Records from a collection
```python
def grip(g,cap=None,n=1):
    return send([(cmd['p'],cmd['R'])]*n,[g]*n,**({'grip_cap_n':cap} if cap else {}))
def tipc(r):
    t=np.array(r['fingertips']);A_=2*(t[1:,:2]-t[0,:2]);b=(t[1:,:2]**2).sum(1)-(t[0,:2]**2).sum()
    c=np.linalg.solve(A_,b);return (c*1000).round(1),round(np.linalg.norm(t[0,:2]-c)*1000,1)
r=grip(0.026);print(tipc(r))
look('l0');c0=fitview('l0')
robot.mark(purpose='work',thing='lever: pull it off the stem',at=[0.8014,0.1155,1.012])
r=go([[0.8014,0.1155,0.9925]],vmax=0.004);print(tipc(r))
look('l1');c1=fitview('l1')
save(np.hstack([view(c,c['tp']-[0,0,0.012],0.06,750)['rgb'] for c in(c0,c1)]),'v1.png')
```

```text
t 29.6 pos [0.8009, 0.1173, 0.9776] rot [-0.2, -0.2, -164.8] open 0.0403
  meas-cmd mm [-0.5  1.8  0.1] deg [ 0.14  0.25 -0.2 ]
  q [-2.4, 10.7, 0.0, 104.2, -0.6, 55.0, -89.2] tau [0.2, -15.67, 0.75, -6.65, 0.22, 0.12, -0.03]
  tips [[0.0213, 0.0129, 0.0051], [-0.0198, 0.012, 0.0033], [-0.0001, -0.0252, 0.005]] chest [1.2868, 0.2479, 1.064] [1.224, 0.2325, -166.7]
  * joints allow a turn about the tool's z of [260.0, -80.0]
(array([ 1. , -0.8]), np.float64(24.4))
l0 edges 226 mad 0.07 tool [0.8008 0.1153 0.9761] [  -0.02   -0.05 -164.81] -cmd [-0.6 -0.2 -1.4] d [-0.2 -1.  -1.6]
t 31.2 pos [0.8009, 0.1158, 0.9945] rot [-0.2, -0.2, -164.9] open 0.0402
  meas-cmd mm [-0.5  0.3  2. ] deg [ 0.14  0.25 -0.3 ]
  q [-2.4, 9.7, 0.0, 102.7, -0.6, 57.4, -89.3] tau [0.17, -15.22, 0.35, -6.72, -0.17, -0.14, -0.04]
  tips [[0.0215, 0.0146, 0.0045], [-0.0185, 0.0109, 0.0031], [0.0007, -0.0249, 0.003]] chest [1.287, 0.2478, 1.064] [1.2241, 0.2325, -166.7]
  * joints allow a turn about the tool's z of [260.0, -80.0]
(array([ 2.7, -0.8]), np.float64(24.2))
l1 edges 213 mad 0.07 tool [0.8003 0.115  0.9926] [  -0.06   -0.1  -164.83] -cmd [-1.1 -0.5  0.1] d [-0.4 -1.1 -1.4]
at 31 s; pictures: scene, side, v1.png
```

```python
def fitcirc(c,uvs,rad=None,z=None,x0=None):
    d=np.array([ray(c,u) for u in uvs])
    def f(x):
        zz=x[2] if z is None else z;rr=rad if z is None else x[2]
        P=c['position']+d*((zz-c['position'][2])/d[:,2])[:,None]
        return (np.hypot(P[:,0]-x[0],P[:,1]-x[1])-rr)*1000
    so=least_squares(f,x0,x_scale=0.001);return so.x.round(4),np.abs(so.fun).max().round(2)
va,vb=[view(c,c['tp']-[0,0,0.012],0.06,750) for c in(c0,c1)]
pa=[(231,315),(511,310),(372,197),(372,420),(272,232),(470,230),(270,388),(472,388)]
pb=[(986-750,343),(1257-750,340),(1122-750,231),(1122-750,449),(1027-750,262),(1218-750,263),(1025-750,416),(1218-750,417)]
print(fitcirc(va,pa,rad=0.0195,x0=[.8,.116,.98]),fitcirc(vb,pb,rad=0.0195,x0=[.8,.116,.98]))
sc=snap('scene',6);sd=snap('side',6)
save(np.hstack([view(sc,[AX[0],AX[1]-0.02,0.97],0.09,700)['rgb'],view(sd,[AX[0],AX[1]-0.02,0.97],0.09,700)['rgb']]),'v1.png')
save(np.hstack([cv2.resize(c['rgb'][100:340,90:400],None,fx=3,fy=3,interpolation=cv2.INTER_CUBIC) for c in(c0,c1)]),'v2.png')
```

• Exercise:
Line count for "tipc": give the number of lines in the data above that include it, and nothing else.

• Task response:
3